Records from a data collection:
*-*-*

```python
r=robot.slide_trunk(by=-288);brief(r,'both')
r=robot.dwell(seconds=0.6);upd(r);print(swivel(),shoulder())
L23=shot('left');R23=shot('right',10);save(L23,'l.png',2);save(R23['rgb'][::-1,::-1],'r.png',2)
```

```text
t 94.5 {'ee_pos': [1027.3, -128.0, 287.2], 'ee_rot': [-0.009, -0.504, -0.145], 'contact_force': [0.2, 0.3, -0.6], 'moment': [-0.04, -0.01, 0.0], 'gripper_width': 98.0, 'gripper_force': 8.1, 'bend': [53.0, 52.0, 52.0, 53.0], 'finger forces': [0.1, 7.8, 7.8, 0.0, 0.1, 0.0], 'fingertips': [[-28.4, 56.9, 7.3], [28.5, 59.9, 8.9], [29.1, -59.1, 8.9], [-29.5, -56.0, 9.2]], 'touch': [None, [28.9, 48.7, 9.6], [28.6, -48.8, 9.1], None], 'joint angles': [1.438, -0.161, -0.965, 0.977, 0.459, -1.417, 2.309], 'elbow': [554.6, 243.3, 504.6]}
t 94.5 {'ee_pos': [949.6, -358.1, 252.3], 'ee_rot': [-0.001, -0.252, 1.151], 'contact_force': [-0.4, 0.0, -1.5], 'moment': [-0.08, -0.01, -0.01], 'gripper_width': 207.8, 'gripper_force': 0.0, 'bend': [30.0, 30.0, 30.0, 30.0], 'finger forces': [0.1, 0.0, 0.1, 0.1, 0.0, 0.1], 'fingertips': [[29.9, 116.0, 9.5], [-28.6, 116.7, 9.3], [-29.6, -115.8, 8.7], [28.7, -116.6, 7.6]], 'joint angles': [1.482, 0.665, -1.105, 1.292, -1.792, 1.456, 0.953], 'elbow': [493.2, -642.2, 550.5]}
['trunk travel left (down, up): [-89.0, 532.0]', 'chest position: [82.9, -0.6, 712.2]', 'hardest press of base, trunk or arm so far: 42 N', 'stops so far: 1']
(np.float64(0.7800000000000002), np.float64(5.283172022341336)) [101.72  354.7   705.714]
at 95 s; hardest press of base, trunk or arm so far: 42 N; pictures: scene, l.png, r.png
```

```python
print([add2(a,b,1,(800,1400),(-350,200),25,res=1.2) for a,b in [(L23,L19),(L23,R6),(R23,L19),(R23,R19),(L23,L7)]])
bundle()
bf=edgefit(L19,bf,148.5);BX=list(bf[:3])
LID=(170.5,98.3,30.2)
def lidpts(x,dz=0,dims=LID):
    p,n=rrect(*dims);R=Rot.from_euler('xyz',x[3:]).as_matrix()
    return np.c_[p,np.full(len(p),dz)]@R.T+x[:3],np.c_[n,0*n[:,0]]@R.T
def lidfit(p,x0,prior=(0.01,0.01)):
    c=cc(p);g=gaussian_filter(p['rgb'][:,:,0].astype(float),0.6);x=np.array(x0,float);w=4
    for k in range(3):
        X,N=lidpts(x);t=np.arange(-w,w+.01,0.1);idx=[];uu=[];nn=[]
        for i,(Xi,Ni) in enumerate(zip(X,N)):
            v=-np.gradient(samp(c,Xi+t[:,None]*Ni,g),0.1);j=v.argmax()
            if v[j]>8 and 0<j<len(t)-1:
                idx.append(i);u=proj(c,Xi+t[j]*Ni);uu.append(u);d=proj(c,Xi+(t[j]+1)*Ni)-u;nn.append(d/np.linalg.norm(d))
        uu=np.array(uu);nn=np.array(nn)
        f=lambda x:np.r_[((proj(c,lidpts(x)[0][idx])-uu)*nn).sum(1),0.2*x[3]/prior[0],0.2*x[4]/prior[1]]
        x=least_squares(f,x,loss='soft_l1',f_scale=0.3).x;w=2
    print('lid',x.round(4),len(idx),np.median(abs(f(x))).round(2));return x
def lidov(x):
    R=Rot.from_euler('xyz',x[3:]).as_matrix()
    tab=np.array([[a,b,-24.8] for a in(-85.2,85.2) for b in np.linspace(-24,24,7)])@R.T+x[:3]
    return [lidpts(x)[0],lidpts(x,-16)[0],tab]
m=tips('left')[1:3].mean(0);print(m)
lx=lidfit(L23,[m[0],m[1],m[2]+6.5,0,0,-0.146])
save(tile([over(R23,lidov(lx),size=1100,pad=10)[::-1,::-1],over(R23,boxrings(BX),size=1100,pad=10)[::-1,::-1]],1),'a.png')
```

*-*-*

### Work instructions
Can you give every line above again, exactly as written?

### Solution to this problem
```python
r=robot.slide_trunk(by=-288);brief(r,'both')
r=robot.dwell(seconds=0.6);upd(r);print(swivel(),shoulder())
L23=shot('left');R23=shot('right',10);save(L23,'l.png',2);save(R23['rgb'][::-1,::-1],'r.png',2)
```

```text
t 94.5 {'ee_pos': [1027.3, -128.0, 287.2], 'ee_rot': [-0.009, -0.504, -0.145], 'contact_force': [0.2, 0.3, -0.6], 'moment': [-0.04, -0.01, 0.0], 'gripper_width': 98.0, 'gripper_force': 8.1, 'bend': [53.0, 52.0, 52.0, 53.0], 'finger forces': [0.1, 7.8, 7.8, 0.0, 0.1, 0.0], 'fingertips': [[-28.4, 56.9, 7.3], [28.5, 59.9, 8.9], [29.1, -59.1, 8.9], [-29.5, -56.0, 9.2]], 'touch': [None, [28.9, 48.7, 9.6], [28.6, -48.8, 9.1], None], 'joint angles': [1.438, -0.161, -0.965, 0.977, 0.459, -1.417, 2.309], 'elbow': [554.6, 243.3, 504.6]}
t 94.5 {'ee_pos': [949.6, -358.1, 252.3], 'ee_rot': [-0.001, -0.252, 1.151], 'contact_force': [-0.4, 0.0, -1.5], 'moment': [-0.08, -0.01, -0.01], 'gripper_width': 207.8, 'gripper_force': 0.0, 'bend': [30.0, 30.0, 30.0, 30.0], 'finger forces': [0.1, 0.0, 0.1, 0.1, 0.0, 0.1], 'fingertips': [[29.9, 116.0, 9.5], [-28.6, 116.7, 9.3], [-29.6, -115.8, 8.7], [28.7, -116.6, 7.6]], 'joint angles': [1.482, 0.665, -1.105, 1.292, -1.792, 1.456, 0.953], 'elbow': [493.2, -642.2, 550.5]}
['trunk travel left (down, up): [-89.0, 532.0]', 'chest position: [82.9, -0.6, 712.2]', 'hardest press of base, trunk or arm so far: 42 N', 'stops so far: 1']
(np.float64(0.7800000000000002), np.float64(5.283172022341336)) [101.72  354.7   705.714]
at 95 s; hardest press of base, trunk or arm so far: 42 N; pictures: scene, l.png, r.png
```

```python
print([add2(a,b,1,(800,1400),(-350,200),25,res=1.2) for a,b in [(L23,L19),(L23,R6),(R23,L19),(R23,R19),(L23,L7)]])
bundle()
bf=edgefit(L19,bf,148.5);BX=list(bf[:3])
LID=(170.5,98.3,30.2)
def lidpts(x,dz=0,dims=LID):
    p,n=rrect(*dims);R=Rot.from_euler('xyz',x[3:]).as_matrix()
    return np.c_[p,np.full(len(p),dz)]@R.T+x[:3],np.c_[n,0*n[:,0]]@R.T
def lidfit(p,x0,prior=(0.01,0.01)):
    c=cc(p);g=gaussian_filter(p['rgb'][:,:,0].astype(float),0.6);x=np.array(x0,float);w=4
    for k in range(3):
        X,N=lidpts(x);t=np.arange(-w,w+.01,0.1);idx=[];uu=[];nn=[]
        for i,(Xi,Ni) in enumerate(zip(X,N)):
            v=-np.gradient(samp(c,Xi+t[:,None]*Ni,g),0.1);j=v.argmax()
            if v[j]>8 and 0<j<len(t)-1:
                idx.append(i);u=proj(c,Xi+t[j]*Ni);uu.append(u);d=proj(c,Xi+(t[j]+1)*Ni)-u;nn.append(d/np.linalg.norm(d))
        uu=np.array(uu);nn=np.array(nn)
        f=lambda x:np.r_[((proj(c,lidpts(x)[0][idx])-uu)*nn).sum(1),0.2*x[3]/prior[0],0.2*x[4]/prior[1]]
        x=least_squares(f,x,loss='soft_l1',f_scale=0.3).x;w=2
    print('lid',x.round(4),len(idx),np.median(abs(f(x))).round(2));return x
def lidov(x):
    R=Rot.from_euler('xyz',x[3:]).as_matrix()
    tab=np.array([[a,b,-24.8] for a in(-85.2,85.2) for b in np.linspace(-24,24,7)])@R.T+x[:3]
    return [lidpts(x)[0],lidpts(x,-16)[0],tab]
m=tips('left')[1:3].mean(0);print(m)
lx=lidfit(L23,[m[0],m[1],m[2]+6.5,0,0,-0.146])
save(tile([over(R23,lidov(lx),size=1100,pad=10)[::-1,::-1],over(R23,boxrings(BX),size=1100,pad=10)[::-1,::-1]],1),'a.png')
```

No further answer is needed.